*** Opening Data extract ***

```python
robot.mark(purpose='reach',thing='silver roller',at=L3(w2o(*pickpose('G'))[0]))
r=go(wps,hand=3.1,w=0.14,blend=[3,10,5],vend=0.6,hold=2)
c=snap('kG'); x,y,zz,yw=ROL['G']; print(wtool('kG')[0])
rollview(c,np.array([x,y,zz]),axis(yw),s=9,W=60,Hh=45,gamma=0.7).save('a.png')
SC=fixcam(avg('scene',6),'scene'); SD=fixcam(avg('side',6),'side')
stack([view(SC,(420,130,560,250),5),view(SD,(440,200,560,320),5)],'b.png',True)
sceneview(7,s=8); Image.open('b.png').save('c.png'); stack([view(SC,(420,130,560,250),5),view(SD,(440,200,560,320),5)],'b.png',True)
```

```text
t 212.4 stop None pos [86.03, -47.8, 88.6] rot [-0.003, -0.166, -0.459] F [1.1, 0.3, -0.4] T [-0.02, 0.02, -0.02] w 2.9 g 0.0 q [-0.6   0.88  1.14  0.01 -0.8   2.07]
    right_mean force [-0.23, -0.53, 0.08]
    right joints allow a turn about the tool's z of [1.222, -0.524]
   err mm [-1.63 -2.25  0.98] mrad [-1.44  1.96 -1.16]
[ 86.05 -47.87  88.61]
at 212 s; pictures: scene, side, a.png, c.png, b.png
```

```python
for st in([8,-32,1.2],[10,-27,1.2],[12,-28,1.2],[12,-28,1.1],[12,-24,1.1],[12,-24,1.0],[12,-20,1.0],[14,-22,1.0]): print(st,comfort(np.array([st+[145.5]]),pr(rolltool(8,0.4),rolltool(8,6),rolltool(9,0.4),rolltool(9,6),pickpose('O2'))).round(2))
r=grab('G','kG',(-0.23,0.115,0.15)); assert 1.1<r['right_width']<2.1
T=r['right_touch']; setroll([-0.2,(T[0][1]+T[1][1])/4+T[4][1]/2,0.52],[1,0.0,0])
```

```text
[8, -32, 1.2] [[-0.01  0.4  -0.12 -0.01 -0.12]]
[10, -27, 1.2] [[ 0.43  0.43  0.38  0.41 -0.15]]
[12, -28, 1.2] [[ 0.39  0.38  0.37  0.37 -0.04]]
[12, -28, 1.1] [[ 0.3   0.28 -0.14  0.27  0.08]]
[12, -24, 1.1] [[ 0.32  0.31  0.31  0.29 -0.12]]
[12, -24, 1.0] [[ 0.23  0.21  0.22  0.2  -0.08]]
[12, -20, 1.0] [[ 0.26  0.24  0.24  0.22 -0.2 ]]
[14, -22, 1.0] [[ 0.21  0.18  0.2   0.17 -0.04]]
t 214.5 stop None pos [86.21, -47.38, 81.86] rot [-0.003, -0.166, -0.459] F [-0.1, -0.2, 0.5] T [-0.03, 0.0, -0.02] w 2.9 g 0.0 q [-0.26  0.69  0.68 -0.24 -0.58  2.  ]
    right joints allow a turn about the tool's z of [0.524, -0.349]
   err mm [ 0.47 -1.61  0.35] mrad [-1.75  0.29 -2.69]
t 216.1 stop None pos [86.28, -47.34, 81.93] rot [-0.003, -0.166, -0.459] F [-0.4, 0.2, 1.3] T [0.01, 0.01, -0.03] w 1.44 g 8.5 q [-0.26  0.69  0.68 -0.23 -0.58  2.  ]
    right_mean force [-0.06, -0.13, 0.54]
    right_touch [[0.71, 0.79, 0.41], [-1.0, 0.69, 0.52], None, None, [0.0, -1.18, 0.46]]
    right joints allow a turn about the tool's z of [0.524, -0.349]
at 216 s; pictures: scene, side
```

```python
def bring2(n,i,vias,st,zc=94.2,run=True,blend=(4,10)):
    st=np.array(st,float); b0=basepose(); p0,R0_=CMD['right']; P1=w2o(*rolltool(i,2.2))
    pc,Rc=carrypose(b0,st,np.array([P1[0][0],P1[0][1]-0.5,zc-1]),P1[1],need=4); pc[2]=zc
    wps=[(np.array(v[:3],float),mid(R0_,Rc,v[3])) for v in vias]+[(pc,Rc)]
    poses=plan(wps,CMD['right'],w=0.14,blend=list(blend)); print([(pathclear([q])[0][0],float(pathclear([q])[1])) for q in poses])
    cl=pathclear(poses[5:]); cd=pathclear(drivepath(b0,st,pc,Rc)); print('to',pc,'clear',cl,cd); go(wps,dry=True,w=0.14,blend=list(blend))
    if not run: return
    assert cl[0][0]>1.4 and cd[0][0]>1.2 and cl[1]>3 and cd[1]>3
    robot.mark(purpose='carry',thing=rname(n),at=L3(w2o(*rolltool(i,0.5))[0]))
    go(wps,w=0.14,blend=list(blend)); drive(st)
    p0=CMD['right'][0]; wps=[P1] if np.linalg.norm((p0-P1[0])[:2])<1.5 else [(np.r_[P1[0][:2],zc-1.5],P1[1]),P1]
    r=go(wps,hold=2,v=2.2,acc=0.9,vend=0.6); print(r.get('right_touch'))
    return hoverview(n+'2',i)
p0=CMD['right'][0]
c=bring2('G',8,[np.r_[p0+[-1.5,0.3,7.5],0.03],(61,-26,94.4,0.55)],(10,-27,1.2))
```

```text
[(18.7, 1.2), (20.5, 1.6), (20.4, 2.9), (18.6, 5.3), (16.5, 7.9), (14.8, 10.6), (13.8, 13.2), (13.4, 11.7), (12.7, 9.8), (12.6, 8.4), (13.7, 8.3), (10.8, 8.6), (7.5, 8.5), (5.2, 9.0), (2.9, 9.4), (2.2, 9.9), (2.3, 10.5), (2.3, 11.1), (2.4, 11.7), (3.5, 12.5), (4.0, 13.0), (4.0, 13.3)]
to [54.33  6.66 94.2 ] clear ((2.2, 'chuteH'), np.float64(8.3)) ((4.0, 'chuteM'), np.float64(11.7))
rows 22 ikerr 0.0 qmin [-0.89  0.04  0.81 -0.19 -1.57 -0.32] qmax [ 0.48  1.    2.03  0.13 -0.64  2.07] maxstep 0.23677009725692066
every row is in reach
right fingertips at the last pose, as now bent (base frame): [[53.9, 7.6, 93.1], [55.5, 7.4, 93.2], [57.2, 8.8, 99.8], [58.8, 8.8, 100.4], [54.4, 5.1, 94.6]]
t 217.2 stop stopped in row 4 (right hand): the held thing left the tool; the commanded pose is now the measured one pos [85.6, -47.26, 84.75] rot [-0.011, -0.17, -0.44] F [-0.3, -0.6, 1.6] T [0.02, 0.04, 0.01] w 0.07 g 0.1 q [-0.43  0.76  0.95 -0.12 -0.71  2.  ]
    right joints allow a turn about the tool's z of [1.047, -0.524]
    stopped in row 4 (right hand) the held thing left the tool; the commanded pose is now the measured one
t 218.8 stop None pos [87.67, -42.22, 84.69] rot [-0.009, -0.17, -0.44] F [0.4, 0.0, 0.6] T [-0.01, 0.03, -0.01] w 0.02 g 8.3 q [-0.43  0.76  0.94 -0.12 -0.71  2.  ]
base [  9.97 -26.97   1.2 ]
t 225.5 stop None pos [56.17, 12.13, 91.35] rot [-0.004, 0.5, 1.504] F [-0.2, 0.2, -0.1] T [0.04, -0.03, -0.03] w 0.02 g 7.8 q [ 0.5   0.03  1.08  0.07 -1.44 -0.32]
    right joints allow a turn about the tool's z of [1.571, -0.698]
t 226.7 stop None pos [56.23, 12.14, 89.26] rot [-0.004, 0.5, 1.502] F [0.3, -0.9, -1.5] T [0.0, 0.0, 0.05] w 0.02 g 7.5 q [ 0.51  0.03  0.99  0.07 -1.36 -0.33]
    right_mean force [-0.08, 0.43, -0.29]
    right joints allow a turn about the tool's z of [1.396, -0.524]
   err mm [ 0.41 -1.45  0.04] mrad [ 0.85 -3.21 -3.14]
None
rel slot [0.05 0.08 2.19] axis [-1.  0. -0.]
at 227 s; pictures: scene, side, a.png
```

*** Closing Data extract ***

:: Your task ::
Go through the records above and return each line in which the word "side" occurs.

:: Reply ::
SC=fixcam(avg('scene',6),'scene'); SD=fixcam(avg('side',6),'side')
at 212 s; pictures: scene, side, a.png, c.png, b.png
at 216 s; pictures: scene, side
at 227 s; pictures: scene, side, a.png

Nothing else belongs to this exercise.